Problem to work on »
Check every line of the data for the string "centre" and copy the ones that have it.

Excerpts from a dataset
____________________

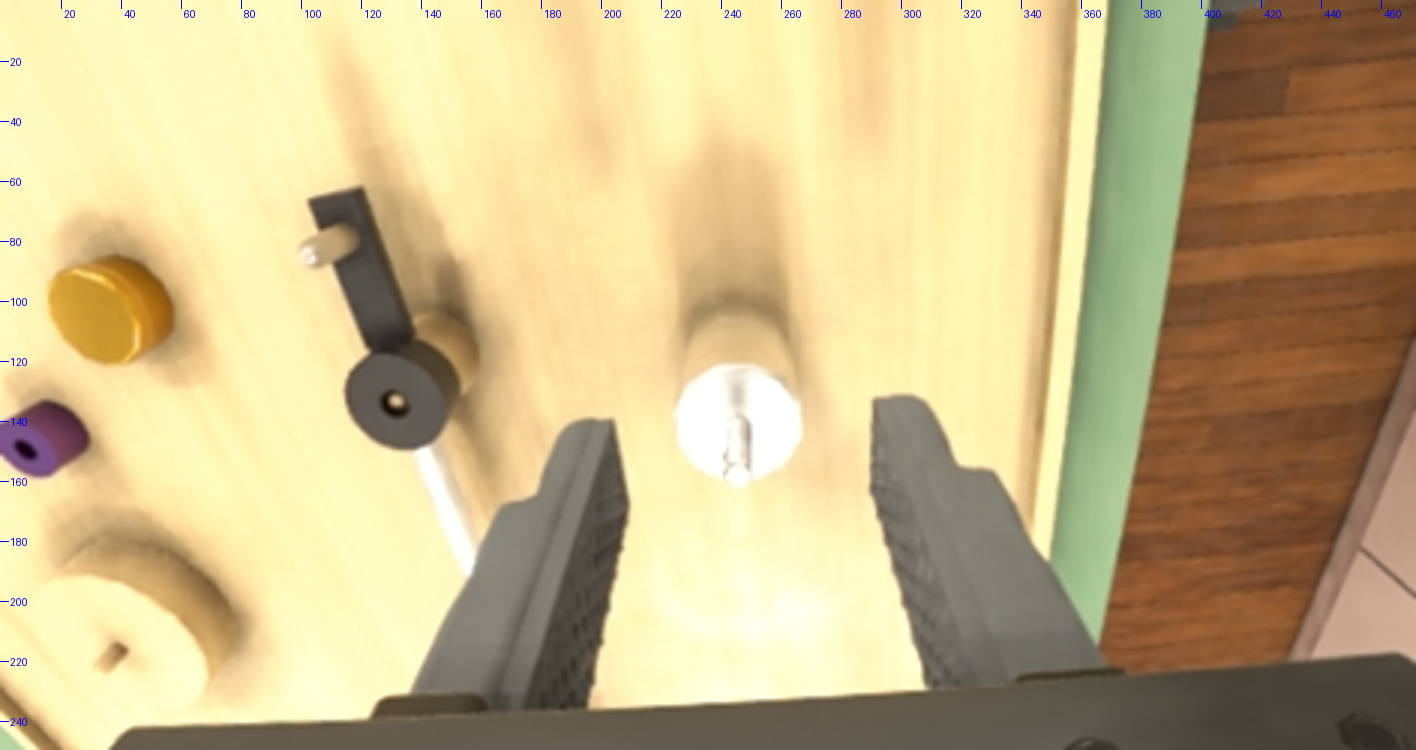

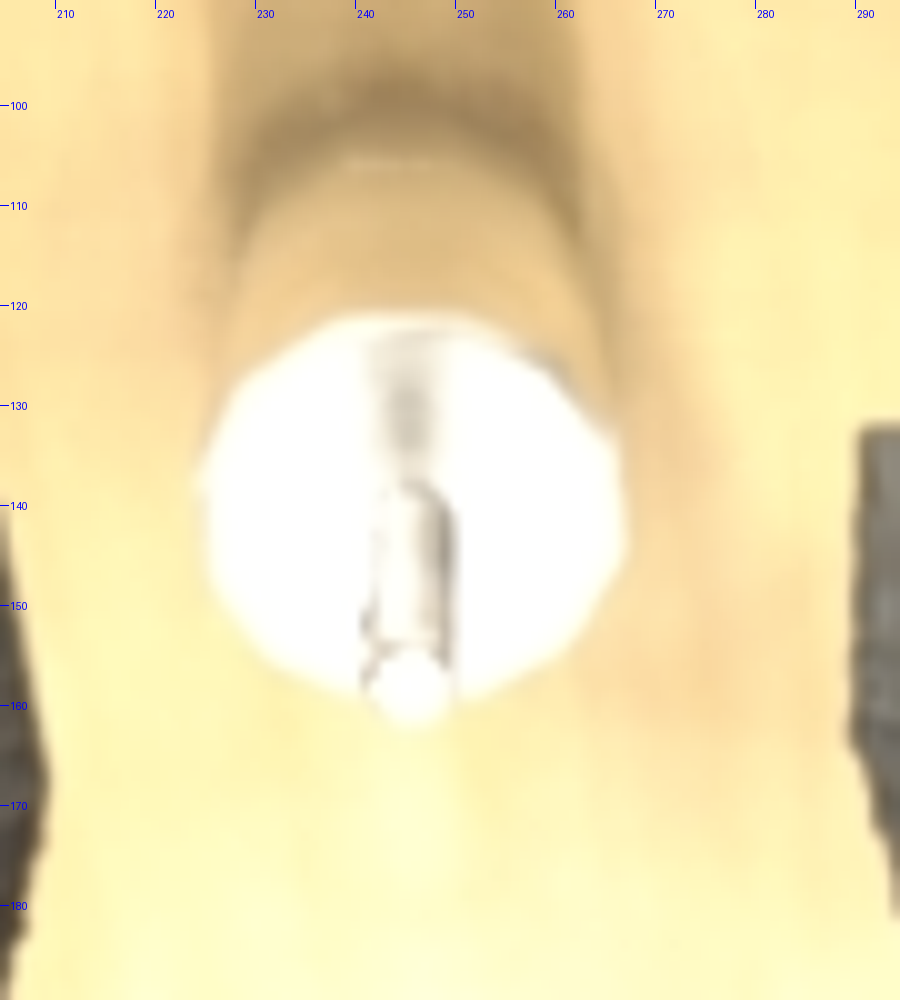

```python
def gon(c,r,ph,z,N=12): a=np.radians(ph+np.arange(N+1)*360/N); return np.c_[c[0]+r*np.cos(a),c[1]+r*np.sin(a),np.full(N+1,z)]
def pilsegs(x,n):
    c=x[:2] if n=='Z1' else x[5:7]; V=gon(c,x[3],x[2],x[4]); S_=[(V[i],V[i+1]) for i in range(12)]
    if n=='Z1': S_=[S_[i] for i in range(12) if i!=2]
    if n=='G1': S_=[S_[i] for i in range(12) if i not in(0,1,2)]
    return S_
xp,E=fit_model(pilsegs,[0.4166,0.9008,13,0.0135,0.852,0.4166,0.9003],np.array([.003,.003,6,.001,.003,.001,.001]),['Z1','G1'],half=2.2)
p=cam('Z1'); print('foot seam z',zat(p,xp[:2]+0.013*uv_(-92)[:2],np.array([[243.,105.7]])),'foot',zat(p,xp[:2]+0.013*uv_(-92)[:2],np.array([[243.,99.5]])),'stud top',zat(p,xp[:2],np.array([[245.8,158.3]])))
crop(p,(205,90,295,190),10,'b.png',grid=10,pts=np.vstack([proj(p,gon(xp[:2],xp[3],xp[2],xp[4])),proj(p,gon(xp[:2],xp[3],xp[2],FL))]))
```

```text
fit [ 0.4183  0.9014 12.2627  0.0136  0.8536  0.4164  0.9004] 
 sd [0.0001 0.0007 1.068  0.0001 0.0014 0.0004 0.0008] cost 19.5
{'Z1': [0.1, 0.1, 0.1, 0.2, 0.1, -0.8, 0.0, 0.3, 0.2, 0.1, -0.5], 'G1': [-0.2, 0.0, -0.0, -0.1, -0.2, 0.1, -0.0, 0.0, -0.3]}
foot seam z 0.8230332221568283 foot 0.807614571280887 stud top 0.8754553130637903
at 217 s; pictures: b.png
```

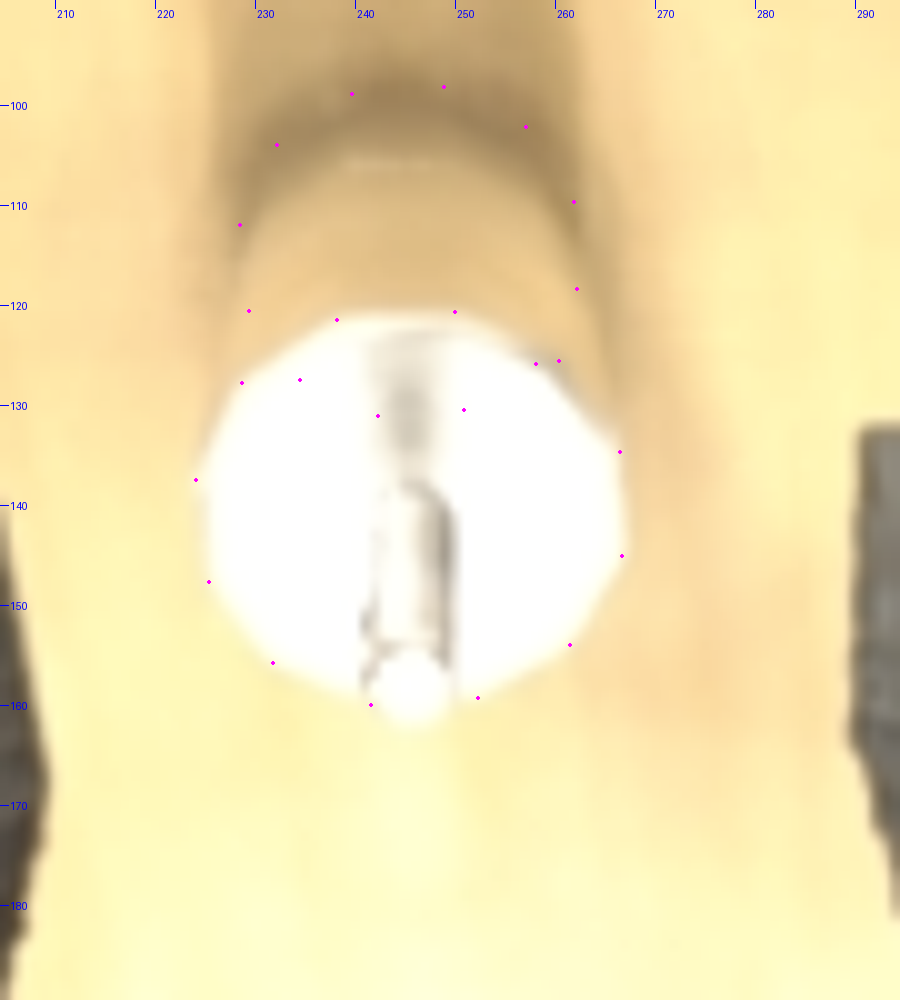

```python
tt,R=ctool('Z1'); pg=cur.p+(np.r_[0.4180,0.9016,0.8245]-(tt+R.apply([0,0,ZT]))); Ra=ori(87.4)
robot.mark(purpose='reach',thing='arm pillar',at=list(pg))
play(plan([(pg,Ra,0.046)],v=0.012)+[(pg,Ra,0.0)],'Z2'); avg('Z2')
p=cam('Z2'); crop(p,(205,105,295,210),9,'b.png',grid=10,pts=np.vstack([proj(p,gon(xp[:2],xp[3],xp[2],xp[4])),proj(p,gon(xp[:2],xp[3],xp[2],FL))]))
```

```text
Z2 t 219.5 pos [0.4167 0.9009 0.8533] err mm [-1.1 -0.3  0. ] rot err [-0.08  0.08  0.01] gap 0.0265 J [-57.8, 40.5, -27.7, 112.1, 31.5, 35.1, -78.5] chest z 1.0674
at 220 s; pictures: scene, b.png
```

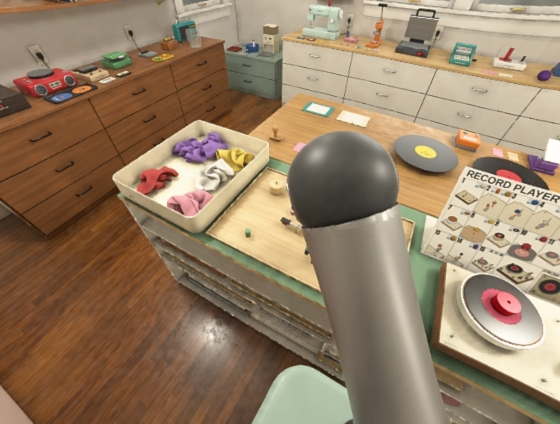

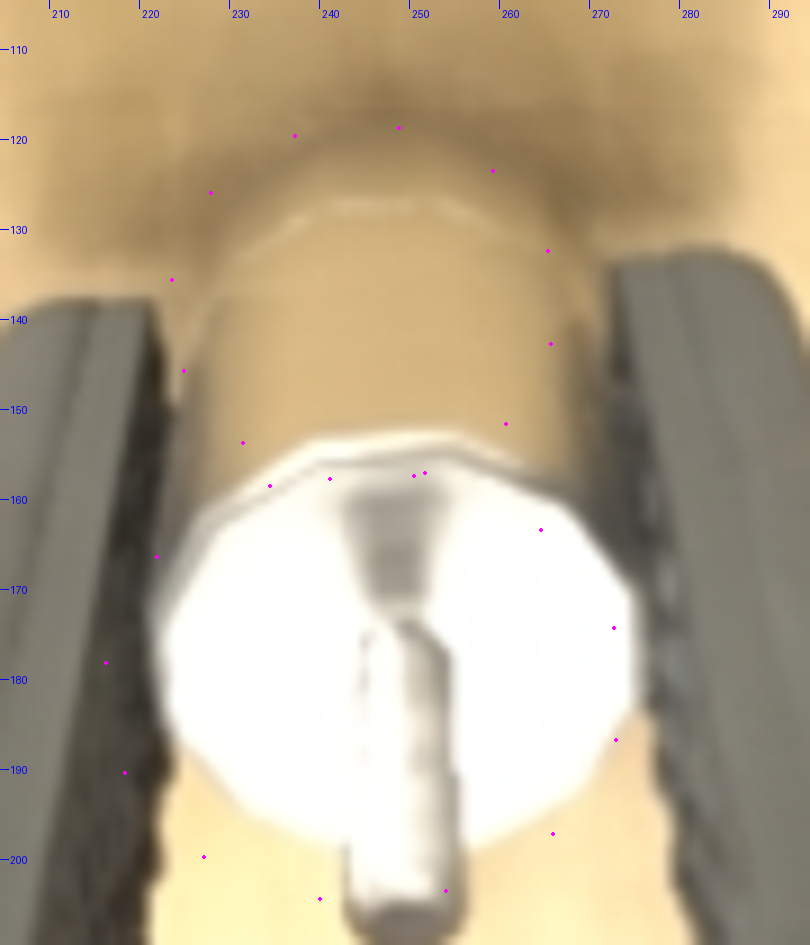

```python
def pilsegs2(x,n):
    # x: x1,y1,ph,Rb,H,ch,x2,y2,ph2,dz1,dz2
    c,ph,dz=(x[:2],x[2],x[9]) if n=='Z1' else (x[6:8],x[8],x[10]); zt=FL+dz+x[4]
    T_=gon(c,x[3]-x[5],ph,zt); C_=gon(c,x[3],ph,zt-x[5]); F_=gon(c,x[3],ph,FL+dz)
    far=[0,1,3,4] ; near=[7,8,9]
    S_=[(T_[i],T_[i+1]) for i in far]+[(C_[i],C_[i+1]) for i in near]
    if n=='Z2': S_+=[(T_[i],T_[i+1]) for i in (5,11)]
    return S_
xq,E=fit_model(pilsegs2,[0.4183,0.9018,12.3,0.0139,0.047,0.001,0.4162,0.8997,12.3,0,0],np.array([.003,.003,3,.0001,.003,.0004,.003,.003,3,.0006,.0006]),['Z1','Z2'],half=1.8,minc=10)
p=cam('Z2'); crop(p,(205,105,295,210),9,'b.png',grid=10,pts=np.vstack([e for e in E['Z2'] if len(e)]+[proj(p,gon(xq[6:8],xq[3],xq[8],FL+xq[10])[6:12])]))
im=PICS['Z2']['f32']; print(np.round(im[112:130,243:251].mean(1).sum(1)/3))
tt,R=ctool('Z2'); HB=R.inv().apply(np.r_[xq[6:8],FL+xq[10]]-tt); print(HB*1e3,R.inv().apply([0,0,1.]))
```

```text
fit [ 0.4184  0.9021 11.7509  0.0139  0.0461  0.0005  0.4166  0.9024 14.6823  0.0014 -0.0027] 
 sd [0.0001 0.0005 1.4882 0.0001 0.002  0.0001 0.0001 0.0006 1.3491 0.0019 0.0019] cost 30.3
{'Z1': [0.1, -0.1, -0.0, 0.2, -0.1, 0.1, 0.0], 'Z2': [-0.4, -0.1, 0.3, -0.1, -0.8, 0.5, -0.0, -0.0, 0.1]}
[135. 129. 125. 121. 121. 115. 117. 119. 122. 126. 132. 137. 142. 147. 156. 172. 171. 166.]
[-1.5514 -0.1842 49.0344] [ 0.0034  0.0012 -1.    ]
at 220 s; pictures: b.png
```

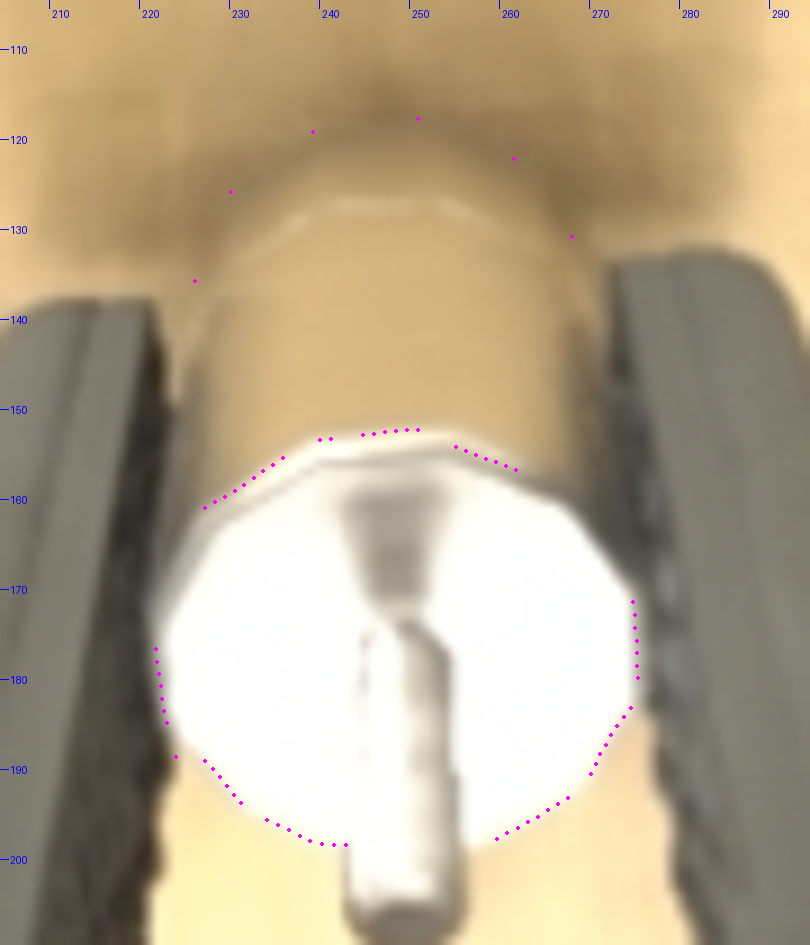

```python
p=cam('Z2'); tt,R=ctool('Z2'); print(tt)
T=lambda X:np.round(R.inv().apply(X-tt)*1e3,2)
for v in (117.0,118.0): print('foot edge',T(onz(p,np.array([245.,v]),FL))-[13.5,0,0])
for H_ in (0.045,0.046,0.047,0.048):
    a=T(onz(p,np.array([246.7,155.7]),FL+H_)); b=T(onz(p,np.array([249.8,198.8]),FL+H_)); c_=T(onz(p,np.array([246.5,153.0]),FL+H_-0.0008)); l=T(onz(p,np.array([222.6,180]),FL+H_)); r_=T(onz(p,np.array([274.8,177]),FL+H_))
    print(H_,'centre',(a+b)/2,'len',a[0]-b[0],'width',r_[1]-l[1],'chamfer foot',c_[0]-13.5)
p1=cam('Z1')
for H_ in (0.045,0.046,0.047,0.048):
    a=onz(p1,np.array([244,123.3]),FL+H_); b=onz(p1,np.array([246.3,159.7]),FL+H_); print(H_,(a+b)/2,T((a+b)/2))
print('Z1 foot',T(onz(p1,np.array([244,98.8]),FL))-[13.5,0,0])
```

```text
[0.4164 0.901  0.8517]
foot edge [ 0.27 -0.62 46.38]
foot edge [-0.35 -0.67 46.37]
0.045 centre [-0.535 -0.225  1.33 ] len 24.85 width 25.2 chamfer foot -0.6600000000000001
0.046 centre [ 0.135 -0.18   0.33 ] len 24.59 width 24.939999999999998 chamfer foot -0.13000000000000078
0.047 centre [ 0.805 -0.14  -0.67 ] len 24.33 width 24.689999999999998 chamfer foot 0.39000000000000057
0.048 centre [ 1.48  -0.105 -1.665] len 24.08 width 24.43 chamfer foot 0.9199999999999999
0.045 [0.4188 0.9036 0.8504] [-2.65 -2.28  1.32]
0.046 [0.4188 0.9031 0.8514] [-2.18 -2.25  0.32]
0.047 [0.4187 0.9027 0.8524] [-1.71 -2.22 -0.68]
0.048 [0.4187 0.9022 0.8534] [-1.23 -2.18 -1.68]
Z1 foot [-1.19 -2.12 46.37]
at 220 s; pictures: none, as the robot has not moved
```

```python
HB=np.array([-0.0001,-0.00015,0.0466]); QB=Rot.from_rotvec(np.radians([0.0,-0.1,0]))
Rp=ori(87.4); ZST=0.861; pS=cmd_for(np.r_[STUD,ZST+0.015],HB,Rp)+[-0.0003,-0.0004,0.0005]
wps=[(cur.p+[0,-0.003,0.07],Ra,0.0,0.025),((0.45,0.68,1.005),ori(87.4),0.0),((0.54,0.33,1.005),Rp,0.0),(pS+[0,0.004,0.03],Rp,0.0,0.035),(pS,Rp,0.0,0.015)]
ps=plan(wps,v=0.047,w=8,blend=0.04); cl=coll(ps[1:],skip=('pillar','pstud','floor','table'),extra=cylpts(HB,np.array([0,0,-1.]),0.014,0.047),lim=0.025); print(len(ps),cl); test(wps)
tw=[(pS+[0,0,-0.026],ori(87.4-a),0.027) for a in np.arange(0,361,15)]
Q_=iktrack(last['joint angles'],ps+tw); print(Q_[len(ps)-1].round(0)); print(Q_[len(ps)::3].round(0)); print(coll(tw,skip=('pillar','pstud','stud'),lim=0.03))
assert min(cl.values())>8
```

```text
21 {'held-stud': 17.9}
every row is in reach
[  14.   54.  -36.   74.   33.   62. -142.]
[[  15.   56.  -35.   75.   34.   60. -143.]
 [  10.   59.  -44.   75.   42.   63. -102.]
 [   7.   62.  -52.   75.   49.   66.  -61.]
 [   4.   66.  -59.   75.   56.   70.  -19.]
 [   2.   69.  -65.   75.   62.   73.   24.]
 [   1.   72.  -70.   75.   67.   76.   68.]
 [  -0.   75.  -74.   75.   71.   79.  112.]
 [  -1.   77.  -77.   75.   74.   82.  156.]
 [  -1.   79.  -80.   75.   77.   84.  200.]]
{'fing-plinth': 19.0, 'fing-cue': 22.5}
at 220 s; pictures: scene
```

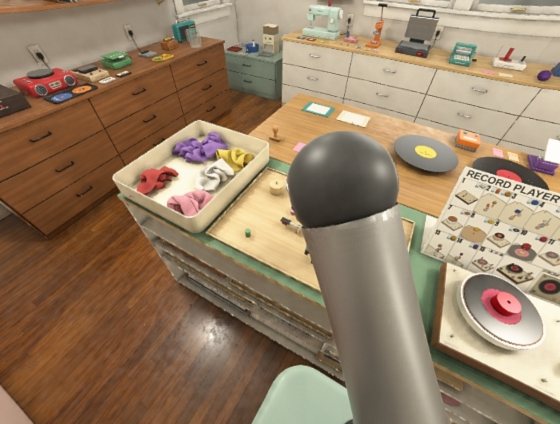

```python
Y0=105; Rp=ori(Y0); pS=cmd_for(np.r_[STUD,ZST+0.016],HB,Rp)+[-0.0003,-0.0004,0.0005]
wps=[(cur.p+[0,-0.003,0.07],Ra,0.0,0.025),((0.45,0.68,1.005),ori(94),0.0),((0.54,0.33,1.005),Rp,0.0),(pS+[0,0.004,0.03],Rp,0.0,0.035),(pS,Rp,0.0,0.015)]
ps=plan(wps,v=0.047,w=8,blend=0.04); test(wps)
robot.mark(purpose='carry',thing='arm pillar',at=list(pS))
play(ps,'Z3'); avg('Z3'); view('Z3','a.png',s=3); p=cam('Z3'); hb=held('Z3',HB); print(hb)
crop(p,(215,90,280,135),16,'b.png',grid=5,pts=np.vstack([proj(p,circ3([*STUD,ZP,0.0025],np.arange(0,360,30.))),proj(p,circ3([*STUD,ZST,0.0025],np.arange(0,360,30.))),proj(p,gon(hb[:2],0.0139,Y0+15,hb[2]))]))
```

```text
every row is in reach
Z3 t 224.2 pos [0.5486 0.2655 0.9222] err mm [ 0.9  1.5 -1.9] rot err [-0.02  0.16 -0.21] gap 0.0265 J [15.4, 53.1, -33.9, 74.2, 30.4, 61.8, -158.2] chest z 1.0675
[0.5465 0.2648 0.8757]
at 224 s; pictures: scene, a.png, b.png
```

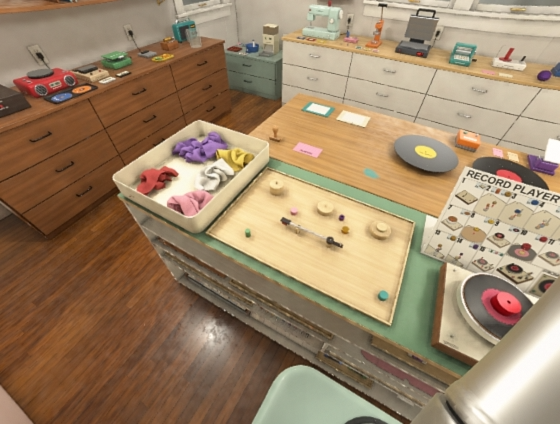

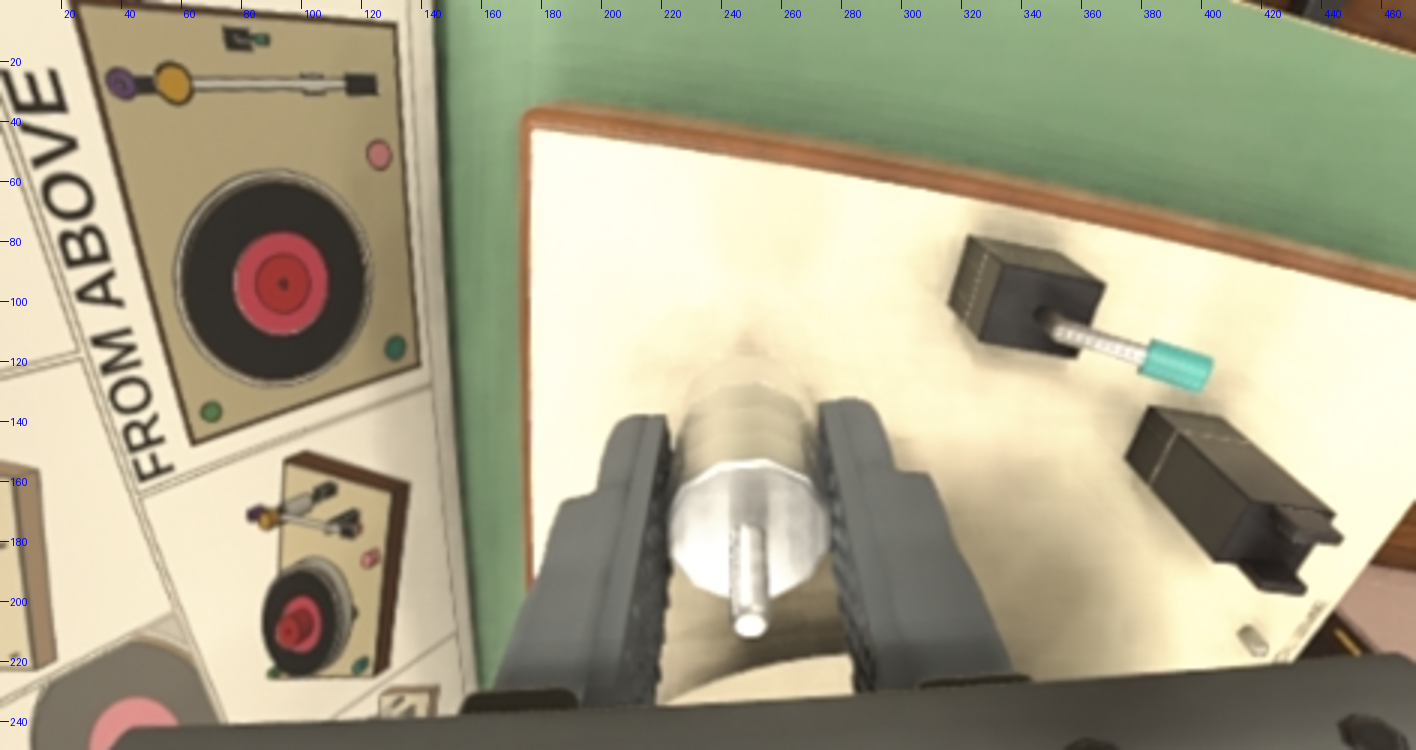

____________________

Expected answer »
    print(H_,'centre',(a+b)/2,'len',a[0]-b[0],'width',r_[1]-l[1],'chamfer foot',c_[0]-13.5)
0.045 centre [-0.535 -0.225  1.33 ] len 24.85 width 25.2 chamfer foot -0.6600000000000001
0.046 centre [ 0.135 -0.18   0.33 ] len 24.59 width 24.939999999999998 chamfer foot -0.13000000000000078
0.047 centre [ 0.805 -0.14  -0.67 ] len 24.33 width 24.689999999999998 chamfer foot 0.39000000000000057
0.048 centre [ 1.48  -0.105 -1.665] len 24.08 width 24.43 chamfer foot 0.9199999999999999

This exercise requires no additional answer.